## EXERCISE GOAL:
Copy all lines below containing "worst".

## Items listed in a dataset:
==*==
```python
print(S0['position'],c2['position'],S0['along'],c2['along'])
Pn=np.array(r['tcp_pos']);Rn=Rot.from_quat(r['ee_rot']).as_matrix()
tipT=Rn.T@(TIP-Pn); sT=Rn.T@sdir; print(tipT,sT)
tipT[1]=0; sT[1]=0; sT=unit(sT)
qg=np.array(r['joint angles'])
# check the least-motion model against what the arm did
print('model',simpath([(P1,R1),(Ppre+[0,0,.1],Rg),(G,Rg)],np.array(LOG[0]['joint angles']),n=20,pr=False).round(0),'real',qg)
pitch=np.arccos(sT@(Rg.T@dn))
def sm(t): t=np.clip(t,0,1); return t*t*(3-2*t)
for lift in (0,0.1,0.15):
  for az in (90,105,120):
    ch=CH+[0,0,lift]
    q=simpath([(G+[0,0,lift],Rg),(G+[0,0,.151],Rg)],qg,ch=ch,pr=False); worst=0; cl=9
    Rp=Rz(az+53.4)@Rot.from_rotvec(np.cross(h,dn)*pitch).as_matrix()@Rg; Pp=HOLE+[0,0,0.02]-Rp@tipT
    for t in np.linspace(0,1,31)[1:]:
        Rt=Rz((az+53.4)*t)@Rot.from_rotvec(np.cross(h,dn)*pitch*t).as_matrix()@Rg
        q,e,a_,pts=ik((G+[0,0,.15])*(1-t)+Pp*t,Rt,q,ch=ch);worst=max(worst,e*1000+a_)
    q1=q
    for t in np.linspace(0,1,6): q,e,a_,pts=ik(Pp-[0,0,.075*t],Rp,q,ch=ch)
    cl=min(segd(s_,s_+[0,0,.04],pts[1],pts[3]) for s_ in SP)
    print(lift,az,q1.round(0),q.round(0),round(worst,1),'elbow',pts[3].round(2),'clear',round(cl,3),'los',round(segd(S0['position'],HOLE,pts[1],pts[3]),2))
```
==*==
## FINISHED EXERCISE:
    q=simpath([(G+[0,0,lift],Rg),(G+[0,0,.151],Rg)],qg,ch=ch,pr=False); worst=0; cl=9
        q,e,a_,pts=ik((G+[0,0,.15])*(1-t)+Pp*t,Rt,q,ch=ch);worst=max(worst,e*1000+a_)
    print(lift,az,q1.round(0),q.round(0),round(worst,1),'elbow',pts[3].round(2),'clear',round(cl,3),'los',round(segd(S0['position'],HOLE,pts[1],pts[3]),2))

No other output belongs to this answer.